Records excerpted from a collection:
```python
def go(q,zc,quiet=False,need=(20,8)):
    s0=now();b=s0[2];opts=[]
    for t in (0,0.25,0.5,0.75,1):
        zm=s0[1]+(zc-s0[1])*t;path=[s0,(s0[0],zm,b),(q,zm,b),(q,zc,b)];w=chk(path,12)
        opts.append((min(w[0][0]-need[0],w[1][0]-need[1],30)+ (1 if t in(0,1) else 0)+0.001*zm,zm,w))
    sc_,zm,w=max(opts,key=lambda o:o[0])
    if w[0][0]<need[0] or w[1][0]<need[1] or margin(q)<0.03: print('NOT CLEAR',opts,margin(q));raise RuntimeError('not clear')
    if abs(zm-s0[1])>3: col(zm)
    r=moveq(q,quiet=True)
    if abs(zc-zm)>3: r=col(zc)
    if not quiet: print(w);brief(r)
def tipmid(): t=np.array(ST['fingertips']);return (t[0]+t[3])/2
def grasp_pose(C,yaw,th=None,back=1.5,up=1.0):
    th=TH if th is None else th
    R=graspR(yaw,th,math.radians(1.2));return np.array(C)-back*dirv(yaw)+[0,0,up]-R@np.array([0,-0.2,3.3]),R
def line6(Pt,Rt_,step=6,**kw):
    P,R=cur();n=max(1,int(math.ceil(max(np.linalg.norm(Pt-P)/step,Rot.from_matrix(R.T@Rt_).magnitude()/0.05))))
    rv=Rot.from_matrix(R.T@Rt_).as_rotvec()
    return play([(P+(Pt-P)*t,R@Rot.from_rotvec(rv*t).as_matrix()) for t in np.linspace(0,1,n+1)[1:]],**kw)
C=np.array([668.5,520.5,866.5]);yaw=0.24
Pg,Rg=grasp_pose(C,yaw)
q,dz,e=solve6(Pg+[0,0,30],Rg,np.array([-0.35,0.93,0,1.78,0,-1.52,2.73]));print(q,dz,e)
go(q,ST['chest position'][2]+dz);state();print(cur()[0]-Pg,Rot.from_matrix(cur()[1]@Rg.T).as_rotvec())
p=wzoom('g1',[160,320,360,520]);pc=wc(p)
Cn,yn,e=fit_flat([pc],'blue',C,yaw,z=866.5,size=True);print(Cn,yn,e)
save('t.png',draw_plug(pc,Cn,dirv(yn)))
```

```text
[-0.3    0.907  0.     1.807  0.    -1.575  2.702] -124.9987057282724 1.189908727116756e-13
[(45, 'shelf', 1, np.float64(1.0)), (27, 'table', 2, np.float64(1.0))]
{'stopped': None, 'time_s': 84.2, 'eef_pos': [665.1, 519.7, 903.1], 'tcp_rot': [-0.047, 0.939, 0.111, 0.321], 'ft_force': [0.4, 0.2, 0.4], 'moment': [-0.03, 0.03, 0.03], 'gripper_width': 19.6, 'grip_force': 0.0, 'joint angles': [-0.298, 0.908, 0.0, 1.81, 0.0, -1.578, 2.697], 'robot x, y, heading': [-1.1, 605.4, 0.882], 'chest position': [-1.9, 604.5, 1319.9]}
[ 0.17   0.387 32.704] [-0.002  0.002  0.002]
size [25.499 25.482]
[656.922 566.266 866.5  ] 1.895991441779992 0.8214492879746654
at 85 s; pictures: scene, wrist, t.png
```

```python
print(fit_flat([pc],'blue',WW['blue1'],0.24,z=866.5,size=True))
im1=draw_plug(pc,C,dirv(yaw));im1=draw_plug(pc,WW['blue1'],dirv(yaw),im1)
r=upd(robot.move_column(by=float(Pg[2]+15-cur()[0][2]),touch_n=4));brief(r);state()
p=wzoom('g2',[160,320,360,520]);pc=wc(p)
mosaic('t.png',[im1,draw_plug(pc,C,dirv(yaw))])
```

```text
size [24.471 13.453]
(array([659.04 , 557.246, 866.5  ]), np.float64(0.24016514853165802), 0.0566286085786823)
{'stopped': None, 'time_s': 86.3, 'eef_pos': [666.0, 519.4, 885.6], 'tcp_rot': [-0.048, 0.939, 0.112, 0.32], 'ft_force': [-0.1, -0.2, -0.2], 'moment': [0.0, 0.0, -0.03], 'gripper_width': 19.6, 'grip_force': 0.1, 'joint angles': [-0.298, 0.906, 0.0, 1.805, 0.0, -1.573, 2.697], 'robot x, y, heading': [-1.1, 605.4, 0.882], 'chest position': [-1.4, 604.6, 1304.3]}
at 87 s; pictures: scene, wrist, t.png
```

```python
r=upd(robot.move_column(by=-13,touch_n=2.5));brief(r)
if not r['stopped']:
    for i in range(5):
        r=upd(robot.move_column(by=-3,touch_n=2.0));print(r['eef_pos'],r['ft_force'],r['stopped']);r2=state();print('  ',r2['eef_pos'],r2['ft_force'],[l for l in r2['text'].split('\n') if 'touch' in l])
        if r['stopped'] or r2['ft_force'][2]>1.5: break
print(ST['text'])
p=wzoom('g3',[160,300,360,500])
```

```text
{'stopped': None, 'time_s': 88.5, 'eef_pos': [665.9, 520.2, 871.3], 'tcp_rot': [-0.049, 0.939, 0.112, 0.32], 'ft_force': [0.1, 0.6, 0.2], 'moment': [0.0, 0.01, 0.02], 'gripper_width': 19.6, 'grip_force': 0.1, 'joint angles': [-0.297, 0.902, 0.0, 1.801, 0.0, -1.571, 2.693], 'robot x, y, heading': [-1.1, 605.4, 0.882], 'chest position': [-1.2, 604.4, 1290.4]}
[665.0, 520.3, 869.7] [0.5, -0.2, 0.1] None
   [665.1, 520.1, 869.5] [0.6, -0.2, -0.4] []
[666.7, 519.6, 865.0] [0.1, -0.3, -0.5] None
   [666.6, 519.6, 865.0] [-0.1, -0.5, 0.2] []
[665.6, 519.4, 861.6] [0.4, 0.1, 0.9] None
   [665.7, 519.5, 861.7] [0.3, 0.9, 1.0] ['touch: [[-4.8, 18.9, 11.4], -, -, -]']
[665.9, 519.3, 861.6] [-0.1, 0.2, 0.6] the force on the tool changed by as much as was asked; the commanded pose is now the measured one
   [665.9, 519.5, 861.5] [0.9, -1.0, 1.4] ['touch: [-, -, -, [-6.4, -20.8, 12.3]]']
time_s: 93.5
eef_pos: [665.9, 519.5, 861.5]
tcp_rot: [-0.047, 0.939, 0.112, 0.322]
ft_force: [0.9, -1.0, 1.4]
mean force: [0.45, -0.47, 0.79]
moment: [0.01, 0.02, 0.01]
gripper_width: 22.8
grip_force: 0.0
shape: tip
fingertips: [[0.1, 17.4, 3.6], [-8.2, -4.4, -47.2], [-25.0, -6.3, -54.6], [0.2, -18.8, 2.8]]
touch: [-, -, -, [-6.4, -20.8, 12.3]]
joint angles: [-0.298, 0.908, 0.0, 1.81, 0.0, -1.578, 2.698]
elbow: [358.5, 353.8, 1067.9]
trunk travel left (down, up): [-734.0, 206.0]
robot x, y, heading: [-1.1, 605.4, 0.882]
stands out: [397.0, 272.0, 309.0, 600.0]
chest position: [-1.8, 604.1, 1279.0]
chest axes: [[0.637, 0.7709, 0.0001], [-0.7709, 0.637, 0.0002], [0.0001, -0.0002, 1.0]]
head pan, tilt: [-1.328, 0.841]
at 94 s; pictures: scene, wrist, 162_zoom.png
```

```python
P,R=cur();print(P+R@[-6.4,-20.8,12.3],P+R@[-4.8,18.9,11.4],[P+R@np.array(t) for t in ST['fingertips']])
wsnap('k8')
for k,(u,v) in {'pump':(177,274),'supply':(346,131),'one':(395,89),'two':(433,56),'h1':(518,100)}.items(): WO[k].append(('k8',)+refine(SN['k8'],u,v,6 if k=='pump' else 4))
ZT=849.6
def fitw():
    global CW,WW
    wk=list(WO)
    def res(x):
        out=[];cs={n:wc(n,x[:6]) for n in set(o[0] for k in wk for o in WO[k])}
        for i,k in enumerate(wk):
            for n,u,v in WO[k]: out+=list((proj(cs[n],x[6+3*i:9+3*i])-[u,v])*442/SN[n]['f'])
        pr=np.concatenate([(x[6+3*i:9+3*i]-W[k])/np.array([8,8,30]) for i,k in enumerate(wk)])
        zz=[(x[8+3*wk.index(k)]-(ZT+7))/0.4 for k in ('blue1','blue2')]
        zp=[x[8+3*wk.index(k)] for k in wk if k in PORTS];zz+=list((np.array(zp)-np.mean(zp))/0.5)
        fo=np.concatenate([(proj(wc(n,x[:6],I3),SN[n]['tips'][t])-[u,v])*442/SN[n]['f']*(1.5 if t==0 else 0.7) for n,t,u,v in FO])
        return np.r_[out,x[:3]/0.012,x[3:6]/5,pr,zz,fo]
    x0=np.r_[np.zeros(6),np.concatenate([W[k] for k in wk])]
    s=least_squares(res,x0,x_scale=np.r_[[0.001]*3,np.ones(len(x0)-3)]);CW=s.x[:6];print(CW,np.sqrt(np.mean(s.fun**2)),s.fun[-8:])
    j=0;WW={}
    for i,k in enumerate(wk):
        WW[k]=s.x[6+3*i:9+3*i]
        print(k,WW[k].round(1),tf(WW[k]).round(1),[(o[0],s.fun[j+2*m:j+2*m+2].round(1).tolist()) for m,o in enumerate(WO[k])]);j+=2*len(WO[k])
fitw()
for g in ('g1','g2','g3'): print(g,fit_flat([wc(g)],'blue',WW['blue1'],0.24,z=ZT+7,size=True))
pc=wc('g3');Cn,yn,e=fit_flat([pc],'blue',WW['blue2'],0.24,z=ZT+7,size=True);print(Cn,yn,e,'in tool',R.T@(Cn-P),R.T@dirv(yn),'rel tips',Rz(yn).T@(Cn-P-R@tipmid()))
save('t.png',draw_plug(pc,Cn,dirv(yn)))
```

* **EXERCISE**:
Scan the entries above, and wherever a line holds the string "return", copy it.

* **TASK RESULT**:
def tipmid(): t=np.array(ST['fingertips']);return (t[0]+t[3])/2
    R=graspR(yaw,th,math.radians(1.2));return np.array(C)-back*dirv(yaw)+[0,0,up]-R@np.array([0,-0.2,3.3]),R
    return play([(P+(Pt-P)*t,R@Rot.from_rotvec(rv*t).as_matrix()) for t in np.linspace(0,1,n+1)[1:]],**kw)
        return np.r_[out,x[:3]/0.012,x[3:6]/5,pr,zz,fo]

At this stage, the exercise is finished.